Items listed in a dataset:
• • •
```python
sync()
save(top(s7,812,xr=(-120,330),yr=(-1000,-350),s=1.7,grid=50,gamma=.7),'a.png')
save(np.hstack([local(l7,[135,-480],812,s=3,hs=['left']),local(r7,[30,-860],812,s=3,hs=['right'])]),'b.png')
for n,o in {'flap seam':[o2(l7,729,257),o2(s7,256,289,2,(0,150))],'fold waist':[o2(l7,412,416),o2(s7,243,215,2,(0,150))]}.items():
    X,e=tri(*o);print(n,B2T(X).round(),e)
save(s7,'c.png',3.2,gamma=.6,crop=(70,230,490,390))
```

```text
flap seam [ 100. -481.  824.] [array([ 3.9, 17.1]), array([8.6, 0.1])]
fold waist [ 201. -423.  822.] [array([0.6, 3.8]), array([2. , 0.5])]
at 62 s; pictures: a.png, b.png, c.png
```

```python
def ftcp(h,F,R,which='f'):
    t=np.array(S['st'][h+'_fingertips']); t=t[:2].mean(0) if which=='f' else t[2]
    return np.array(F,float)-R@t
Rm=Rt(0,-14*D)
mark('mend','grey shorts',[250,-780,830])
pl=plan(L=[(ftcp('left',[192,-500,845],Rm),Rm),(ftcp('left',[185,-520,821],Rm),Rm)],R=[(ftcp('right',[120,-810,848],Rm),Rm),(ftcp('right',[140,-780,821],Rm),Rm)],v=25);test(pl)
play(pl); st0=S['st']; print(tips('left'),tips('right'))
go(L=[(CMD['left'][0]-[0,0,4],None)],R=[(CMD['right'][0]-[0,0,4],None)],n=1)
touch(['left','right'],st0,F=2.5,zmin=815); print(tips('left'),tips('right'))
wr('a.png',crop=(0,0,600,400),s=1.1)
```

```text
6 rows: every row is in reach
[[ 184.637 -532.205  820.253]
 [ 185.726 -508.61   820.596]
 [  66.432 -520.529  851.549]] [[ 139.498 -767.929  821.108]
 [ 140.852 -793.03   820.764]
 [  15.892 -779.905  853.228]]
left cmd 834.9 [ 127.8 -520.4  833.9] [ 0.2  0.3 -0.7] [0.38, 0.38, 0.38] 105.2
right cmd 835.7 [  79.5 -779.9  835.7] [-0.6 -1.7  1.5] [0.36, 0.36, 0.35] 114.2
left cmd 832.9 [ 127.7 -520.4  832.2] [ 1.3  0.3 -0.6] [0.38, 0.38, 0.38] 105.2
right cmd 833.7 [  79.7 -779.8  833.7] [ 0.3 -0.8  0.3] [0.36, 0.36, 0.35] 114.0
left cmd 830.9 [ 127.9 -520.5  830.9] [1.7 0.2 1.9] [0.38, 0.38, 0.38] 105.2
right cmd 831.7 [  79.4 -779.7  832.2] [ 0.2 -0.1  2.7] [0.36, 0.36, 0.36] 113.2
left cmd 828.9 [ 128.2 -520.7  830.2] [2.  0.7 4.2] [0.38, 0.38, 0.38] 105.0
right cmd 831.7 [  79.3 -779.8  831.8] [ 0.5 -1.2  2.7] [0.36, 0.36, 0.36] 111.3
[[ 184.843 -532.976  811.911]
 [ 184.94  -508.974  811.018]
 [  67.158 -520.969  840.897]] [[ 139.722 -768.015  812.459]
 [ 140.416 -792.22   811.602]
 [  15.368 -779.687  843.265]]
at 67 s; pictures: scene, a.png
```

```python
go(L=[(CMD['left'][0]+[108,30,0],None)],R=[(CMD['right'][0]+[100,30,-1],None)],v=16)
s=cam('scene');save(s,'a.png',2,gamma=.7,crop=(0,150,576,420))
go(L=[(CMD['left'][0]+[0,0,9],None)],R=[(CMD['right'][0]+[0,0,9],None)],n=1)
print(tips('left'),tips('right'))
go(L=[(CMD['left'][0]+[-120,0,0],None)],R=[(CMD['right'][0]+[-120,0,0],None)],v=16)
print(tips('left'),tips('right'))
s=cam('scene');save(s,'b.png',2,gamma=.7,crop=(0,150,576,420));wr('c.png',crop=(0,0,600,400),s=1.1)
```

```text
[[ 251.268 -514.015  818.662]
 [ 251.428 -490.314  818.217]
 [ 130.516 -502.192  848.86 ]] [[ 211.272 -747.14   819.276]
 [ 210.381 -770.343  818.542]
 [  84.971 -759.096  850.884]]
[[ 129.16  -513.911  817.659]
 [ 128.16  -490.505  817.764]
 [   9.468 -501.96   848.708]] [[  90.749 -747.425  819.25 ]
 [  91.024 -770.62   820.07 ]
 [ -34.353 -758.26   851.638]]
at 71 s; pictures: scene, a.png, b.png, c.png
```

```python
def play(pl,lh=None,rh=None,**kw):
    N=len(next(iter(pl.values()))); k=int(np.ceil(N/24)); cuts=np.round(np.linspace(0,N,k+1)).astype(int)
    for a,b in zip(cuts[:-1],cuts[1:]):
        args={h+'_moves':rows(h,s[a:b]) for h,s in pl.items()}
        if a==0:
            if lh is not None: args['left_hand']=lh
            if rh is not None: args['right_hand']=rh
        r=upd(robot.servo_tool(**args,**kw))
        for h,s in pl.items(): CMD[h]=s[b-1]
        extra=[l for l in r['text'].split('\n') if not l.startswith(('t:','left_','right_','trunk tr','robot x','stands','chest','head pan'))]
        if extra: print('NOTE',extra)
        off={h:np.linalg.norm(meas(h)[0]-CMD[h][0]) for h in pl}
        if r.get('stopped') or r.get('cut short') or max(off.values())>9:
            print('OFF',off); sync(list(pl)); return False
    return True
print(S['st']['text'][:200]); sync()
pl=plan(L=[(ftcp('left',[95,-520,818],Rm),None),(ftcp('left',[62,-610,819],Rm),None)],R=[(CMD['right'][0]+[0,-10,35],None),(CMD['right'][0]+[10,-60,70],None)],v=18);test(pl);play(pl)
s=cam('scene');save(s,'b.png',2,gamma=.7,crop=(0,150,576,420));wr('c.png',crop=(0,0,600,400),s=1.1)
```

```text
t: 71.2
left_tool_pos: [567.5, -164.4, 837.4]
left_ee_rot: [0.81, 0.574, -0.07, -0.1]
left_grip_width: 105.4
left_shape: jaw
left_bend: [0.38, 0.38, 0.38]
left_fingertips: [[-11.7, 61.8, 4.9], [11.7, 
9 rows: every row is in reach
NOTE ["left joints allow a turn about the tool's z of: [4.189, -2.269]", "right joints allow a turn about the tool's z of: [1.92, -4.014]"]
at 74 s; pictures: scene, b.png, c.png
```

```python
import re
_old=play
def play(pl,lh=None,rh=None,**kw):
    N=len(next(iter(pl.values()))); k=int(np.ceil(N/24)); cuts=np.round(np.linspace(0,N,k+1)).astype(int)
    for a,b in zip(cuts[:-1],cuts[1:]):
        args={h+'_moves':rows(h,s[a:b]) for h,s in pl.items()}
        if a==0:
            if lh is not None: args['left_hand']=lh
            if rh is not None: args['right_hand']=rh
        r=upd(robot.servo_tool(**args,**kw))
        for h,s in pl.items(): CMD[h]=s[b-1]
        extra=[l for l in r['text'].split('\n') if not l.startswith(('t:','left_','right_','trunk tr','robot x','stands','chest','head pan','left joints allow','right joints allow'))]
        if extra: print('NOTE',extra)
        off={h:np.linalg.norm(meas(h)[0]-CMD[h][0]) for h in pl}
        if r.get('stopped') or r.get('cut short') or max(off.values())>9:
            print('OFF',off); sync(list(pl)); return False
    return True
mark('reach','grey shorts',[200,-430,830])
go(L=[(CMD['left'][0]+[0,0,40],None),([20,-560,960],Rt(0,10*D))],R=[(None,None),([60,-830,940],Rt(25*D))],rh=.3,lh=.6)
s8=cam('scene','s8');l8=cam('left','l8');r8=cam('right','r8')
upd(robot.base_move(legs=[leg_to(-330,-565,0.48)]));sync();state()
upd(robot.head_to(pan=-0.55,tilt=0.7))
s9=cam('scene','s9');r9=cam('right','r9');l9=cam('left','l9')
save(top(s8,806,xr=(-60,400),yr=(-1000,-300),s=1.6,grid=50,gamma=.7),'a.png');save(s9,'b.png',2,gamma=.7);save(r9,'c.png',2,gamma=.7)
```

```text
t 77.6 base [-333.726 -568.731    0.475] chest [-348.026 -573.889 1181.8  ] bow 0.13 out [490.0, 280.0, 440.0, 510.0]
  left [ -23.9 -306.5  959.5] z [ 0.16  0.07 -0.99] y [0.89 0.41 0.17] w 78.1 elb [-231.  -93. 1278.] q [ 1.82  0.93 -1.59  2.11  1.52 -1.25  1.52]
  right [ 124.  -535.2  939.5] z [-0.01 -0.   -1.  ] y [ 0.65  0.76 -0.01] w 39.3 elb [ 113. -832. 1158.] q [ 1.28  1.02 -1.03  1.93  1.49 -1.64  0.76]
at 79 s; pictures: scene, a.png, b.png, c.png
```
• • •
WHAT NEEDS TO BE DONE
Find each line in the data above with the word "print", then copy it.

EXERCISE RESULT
    X,e=tri(*o);print(n,B2T(X).round(),e)
play(pl); st0=S['st']; print(tips('left'),tips('right'))
touch(['left','right'],st0,F=2.5,zmin=815); print(tips('left'),tips('right'))
print(tips('left'),tips('right'))
print(tips('left'),tips('right'))
        if extra: print('NOTE',extra)
            print('OFF',off); sync(list(pl)); return False
print(S['st']['text'][:200]); sync()
        if extra: print('NOTE',extra)
            print('OFF',off); sync(list(pl)); return False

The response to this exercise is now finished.